Debt collection tips for SMEs
Debt collection tips for SMEs – position your business to get paid more quickly
Whilst some business owners are reluctant to chase late payers for fear of losing their business relationships, it’s becoming increasingly important as we see evidence of larger businesses choosing to extend the time they take to pay their suppliers.
The recovery of business debt can be frustrating, time consuming and often unsuccessful so having a good credit controller and utilising the services of a reputable debt collection agency can be invaluable for your business cash flow.
Below are some helpful credit control tips, and whilst not exhaustive, may assist if you are reviewing your own practices.
Set a credit management policy
In determining how vigorous a risk regime your business needs to adopt, it is perhaps prudent to relate the approach you take to your profit margin.
Businesses that have a low gross profit margin cannot afford significant bad debts, and thus they should consider having a more vigorous risk assessment regime than a business with high gross profit margins. It goes without saying that no business wants bad debts, however in setting up your credit management policy, being aware of how much tolerance your business can take should provide you with a good starting point.
Partnering with a trusted debt collection agency who has access to in house lawyers is often a cost effective way to leverage some assistance if you ever need it, and if your invoices are going too far overdue.
Establishing a relationship before you need external assistance is crucial in sourcing the right partner for your business. Make sure you take the time to engage with a partner who will work with you to preserve your brand and reputation and who is prepared to take the time to understand your business. You want to make sure anyone who is contacting your customers is not damaging these relationships, particularly if there is potential for more business.
Setting up new customers
Suggestions for assessing new customers:
- Always have a signed credit application from your customer prior to setting up a new account, ensuring they have provided an ABN
- Undertake a credit check, cross checking details to the credit application
- Allocate a credit limit (if you are happy to extend credit)
Undertaking a credit check may not necessarily prevent you from giving credit to a customer who is slow to pay, however it will mean that you’ll avoid giving credit to a debtor who has previously defaulted.
Decide what steps should be satisfied in order for a customer to receive credit terms, as credit should not be automatic. Don’t be afraid to ask for cash payments to start with, and it is not uncommon to ask for trade references and/or personal guarantees.
Set a credit limit for each new customer and check regularly for adherence to this. If a customer isn’t paying to terms, ask for payment before new goods or services are supplied.
Know your Debtors
Make sure your invoicing is accurate and make sure it is in line with the customer’s order, including delivery details.
Follow up your customers by calling them to confirm delivery or satisfaction with the goods or services you have provided; if there are any reasons that could give rise to a dispute, find out early and not when payment is overdue.
Get to know who pays the bills – building rapport with the person who pays the invoices could be invaluable and in a larger organisation they may not even be aware of the product or service you have provided.
Consider categorising your customers into good, average and ‘challenging’, and set a collection policy for each customer type.

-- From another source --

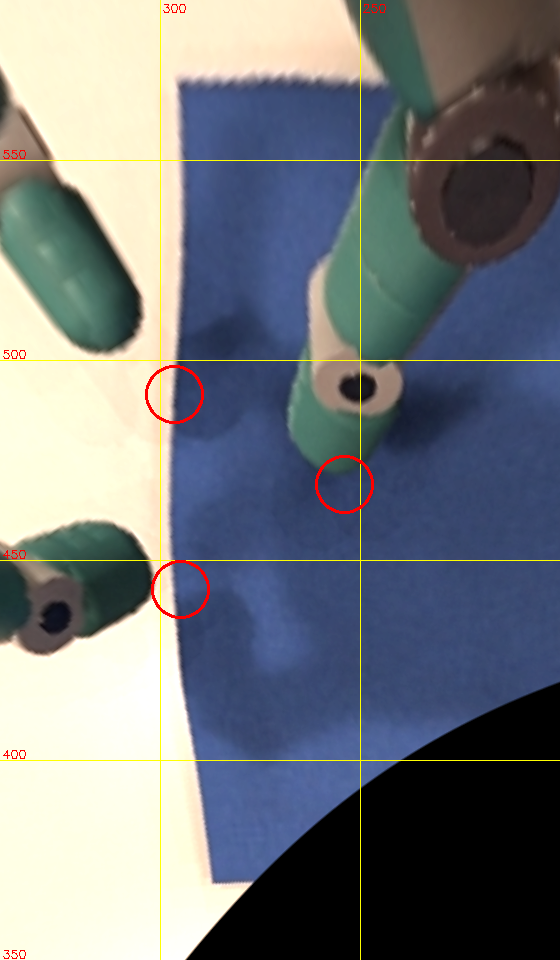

Phoning larger customers before the due date can be a way of ensuring payment will be made on time.
Be diligent in your collections, chase overdue payments within a week of them being due. Prioritise your collection activity, chasing larger balances first.
Know your aged debtors listing intimately and follow your credit management policy regarding standard letters, calls and referrals to your debt collection agency.
Can you recover costs?
Often terms of trade will stipulate interest charges will be incurred for late payment, however do you have a clause that will allow you to recover your debt collection costs in the unlikely event that a debtor does not pay?
Often reputable debt collection agencies will ask their in house lawyers to review your terms and conditions free of charge, which is recommended so your terms of trade are fully documented up front.
Proactively manage your credit policy
Consider having a regular review to identify problem accounts and define courses of action.
Make sure your sales team are involved in your reviews so they can assist in managing the accounts and setting expectations with customers. Ensure they know the credit limits that are in place, and seek their assistance in getting paid, particularly if there are new orders coming in.
It’s not surprising how many debtors will pay when they want more goods or services provided, or how motivated your sales team will be to help you when they want those new sales!